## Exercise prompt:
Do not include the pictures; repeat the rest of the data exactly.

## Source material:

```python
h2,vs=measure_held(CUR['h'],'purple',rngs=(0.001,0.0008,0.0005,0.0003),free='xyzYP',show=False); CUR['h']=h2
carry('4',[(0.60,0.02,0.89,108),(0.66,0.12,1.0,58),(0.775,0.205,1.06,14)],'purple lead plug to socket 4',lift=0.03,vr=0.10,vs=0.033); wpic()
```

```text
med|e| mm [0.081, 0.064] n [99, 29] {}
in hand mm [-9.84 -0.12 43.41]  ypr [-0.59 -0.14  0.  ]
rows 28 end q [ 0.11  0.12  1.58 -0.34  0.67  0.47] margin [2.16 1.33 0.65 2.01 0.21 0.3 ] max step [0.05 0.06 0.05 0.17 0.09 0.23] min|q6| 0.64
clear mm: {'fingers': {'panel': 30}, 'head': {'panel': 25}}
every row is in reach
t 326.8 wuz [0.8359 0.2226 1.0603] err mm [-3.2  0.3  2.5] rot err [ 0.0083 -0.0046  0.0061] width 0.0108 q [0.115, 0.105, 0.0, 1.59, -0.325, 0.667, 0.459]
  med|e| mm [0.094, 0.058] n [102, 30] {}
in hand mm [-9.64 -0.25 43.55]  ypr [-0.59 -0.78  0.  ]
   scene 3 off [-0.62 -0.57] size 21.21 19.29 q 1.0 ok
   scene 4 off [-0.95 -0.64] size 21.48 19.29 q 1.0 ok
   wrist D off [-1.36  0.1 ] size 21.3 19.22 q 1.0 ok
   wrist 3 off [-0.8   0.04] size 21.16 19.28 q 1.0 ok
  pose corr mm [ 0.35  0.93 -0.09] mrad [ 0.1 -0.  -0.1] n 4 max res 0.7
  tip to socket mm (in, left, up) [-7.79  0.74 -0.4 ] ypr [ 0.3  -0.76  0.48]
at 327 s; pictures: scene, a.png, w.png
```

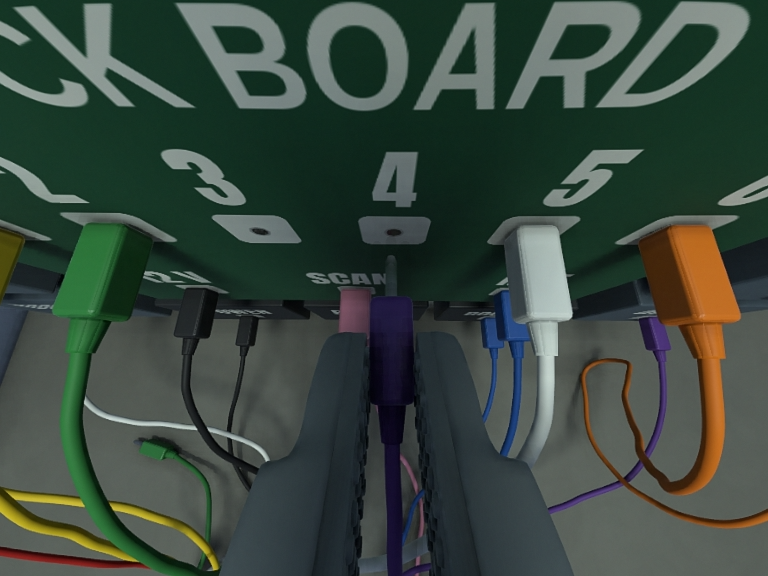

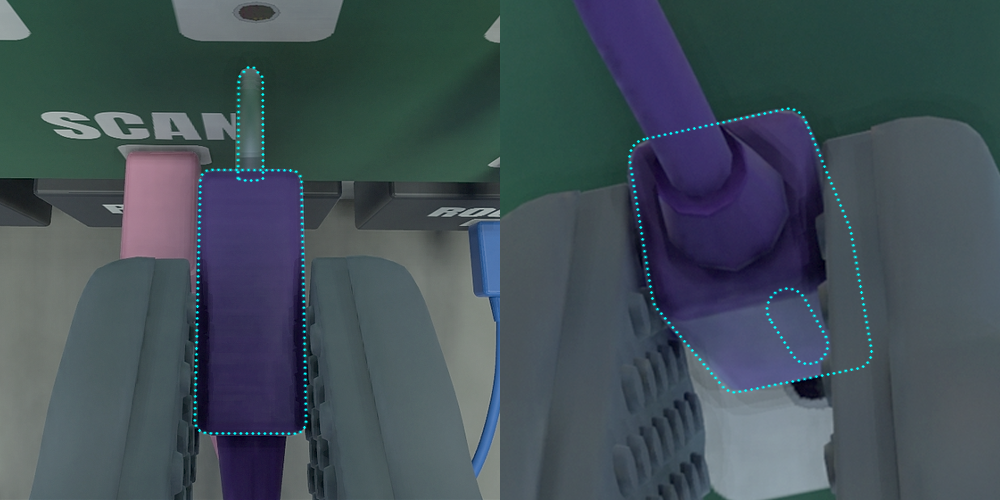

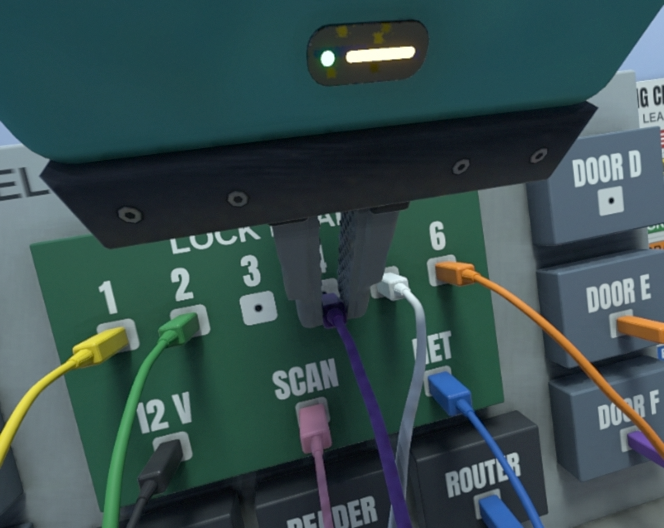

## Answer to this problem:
```python
h2,vs=measure_held(CUR['h'],'purple',rngs=(0.001,0.0008,0.0005,0.0003),free='xyzYP',show=False); CUR['h']=h2
carry('4',[(0.60,0.02,0.89,108),(0.66,0.12,1.0,58),(0.775,0.205,1.06,14)],'purple lead plug to socket 4',lift=0.03,vr=0.10,vs=0.033); wpic()
```

```text
med|e| mm [0.081, 0.064] n [99, 29] {}
in hand mm [-9.84 -0.12 43.41]  ypr [-0.59 -0.14  0.  ]
rows 28 end q [ 0.11  0.12  1.58 -0.34  0.67  0.47] margin [2.16 1.33 0.65 2.01 0.21 0.3 ] max step [0.05 0.06 0.05 0.17 0.09 0.23] min|q6| 0.64
clear mm: {'fingers': {'panel': 30}, 'head': {'panel': 25}}
every row is in reach
t 326.8 wuz [0.8359 0.2226 1.0603] err mm [-3.2  0.3  2.5] rot err [ 0.0083 -0.0046  0.0061] width 0.0108 q [0.115, 0.105, 0.0, 1.59, -0.325, 0.667, 0.459]
  med|e| mm [0.094, 0.058] n [102, 30] {}
in hand mm [-9.64 -0.25 43.55]  ypr [-0.59 -0.78  0.  ]
   scene 3 off [-0.62 -0.57] size 21.21 19.29 q 1.0 ok
   scene 4 off [-0.95 -0.64] size 21.48 19.29 q 1.0 ok
   wrist D off [-1.36  0.1 ] size 21.3 19.22 q 1.0 ok
   wrist 3 off [-0.8   0.04] size 21.16 19.28 q 1.0 ok
  pose corr mm [ 0.35  0.93 -0.09] mrad [ 0.1 -0.  -0.1] n 4 max res 0.7
  tip to socket mm (in, left, up) [-7.79  0.74 -0.4 ] ypr [ 0.3  -0.76  0.48]
at 327 s; pictures: scene, a.png, w.png
```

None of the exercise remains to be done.